Nuclear weapons tests in the mid-20th Century have also left a clear signal of humanity’s impact on the Earth

The researchers also said another date for the new epoch could be 1964, when the nuclear tests of the 1940s, 50s and early 60s came to an end after a ban came into force.

A golden spike is provided by an increase in radioactive carbon in the atmosphere while the tests were taking place, followed by a very sharp drop off when they stopped.

It certainly adds positively to the overall debate on the Anthropocene, and to the growing number of suggestions about where it should start” – Dr Jan Zalasiewicz, Anthropocene Working Group

But Prof Maslin said that while the signal was very sharp, the radioactivity was not related to other great changes taking place at that time.
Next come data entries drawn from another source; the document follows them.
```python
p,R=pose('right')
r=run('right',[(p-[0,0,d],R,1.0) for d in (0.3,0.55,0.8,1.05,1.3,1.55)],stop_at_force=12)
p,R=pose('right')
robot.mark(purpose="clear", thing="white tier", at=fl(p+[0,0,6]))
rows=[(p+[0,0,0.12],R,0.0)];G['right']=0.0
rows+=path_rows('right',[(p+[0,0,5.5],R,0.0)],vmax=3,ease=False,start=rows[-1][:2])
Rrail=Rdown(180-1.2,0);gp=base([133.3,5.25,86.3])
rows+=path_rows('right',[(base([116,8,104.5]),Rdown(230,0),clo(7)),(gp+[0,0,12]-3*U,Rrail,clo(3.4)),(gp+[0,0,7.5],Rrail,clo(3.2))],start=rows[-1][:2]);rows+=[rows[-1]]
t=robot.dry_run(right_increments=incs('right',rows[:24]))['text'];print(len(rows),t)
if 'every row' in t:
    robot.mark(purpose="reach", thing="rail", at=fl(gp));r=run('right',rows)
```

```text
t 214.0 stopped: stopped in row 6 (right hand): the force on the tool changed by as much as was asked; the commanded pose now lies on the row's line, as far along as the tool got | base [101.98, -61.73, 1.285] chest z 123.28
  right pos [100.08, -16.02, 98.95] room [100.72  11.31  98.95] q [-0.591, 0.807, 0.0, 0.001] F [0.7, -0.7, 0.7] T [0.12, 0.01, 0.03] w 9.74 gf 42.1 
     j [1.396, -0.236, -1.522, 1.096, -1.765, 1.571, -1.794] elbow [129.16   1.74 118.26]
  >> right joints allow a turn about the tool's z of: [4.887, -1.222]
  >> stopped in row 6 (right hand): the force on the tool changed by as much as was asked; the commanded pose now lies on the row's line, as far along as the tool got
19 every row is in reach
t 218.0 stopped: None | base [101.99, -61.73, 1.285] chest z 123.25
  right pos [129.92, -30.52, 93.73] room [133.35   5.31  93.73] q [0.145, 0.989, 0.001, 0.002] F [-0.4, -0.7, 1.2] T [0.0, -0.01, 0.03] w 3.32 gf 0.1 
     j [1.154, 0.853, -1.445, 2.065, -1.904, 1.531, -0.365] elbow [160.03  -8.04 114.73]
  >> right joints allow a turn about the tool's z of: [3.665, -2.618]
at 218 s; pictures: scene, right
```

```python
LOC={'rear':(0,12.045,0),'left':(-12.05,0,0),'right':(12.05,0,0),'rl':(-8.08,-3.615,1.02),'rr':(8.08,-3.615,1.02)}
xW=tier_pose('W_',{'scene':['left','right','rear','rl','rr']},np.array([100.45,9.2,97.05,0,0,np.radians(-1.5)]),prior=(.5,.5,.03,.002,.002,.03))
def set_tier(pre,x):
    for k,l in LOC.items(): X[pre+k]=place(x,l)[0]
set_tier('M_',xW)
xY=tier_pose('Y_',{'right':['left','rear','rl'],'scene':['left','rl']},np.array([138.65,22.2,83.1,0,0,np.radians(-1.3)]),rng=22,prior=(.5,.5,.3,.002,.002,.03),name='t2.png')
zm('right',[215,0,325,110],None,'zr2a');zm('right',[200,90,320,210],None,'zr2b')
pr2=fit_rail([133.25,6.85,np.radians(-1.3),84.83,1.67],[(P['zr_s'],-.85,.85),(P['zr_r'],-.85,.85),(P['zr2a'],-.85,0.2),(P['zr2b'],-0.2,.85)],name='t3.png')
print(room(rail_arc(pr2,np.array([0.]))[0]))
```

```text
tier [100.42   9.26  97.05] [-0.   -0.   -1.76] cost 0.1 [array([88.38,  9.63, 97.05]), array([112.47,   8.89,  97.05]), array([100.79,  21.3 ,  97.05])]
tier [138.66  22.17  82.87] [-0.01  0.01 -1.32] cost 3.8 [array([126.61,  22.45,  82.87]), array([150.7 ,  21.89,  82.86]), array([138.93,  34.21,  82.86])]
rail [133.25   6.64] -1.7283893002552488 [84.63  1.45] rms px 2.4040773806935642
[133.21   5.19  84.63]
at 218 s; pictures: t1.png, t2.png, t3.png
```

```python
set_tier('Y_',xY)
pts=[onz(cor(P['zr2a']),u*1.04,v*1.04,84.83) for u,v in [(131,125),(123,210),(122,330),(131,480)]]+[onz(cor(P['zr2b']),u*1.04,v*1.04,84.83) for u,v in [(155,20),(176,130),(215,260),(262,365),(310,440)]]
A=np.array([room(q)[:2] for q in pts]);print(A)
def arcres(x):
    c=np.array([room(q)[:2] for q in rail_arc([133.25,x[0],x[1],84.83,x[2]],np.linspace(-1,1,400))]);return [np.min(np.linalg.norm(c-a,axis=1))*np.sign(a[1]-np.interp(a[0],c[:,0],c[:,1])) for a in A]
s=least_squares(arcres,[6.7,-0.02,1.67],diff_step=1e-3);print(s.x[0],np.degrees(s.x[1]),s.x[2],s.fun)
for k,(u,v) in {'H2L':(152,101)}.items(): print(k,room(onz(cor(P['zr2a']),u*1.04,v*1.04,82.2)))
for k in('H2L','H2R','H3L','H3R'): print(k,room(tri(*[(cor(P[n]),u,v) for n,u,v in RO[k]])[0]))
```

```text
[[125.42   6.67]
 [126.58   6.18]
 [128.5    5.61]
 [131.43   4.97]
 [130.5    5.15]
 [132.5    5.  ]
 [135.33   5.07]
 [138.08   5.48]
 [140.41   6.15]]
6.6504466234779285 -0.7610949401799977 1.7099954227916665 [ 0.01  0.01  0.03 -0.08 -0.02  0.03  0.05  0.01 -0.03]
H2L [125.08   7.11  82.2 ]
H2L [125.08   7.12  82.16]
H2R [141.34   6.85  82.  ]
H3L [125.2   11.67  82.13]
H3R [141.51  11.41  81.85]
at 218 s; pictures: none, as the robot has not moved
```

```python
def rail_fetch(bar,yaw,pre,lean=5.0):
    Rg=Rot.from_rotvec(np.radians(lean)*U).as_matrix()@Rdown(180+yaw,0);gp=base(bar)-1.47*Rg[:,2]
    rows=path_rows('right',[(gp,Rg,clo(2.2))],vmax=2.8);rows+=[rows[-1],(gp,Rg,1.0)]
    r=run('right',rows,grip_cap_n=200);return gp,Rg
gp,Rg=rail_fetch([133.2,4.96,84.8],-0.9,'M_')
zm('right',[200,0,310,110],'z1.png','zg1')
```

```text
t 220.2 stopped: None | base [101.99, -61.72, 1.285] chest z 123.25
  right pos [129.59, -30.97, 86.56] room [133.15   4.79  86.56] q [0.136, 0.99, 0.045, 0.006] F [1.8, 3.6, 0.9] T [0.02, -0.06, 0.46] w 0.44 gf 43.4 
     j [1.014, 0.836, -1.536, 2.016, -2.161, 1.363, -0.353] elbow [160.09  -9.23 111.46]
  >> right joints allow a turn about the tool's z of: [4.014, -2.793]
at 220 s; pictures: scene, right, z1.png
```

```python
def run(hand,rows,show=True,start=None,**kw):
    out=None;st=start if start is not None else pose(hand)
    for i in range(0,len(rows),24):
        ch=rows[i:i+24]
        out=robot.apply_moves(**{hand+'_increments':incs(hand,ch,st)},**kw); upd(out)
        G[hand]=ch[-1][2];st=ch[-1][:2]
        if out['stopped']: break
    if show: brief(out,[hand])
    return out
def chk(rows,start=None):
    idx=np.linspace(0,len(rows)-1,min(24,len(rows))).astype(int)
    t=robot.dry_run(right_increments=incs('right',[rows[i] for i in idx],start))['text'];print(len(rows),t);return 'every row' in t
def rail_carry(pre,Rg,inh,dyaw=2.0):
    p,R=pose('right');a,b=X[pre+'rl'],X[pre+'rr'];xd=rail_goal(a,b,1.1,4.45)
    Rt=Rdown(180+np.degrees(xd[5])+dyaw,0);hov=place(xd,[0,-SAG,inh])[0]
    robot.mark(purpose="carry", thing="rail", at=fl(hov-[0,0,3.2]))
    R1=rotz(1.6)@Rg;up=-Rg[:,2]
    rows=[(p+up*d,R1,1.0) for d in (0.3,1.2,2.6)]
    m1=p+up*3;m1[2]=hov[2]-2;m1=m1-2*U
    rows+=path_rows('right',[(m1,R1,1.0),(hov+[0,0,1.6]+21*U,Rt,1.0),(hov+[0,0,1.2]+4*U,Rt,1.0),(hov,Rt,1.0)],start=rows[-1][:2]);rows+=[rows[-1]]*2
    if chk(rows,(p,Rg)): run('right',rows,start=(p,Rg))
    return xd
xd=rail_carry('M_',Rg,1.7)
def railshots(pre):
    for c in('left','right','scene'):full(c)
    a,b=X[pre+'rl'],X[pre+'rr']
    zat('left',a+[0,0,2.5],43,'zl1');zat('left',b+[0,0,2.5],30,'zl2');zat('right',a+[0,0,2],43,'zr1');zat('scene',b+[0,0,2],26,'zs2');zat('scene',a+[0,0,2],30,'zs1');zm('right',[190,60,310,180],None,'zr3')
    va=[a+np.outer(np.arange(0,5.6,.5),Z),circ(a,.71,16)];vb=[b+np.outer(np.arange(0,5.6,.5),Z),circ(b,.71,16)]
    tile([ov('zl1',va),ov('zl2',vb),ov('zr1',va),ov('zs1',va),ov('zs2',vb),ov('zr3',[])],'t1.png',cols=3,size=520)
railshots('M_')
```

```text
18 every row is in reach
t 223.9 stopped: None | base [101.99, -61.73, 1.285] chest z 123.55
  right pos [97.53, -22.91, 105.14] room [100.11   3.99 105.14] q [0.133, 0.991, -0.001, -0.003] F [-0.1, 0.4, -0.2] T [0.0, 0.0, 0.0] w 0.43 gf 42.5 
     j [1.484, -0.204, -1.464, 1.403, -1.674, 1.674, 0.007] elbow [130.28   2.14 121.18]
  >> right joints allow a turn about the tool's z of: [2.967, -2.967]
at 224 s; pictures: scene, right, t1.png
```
He explained: “In the mid-1960s, there is a huge change in everything around the planet, which is called the ‘great acceleration’ – with the population increasing by 2% per year, unprecedented changes in agriculture and food production – but the marker doesn’t link to that in any shape or form.”

Commenting on the research, Dr Jan Zalasiewicz, from the University of Leicester, who chairs the Anthropocene Working Group, said it was an interesting piece of work with some “intriguing ideas”.

“The working group will certainly be discussing them,” he told BBC News.

“It adds positively to the overall debate on the Anthropocene, and to the growing number of suggestions about where it should start.

“The 1610 suggestion clearly reflects a historically important event, though it would need more evidence, I think, whether the criteria they suggest would work better than the multiple signals now known to be associated with the mid-20th century ‘great acceleration’.”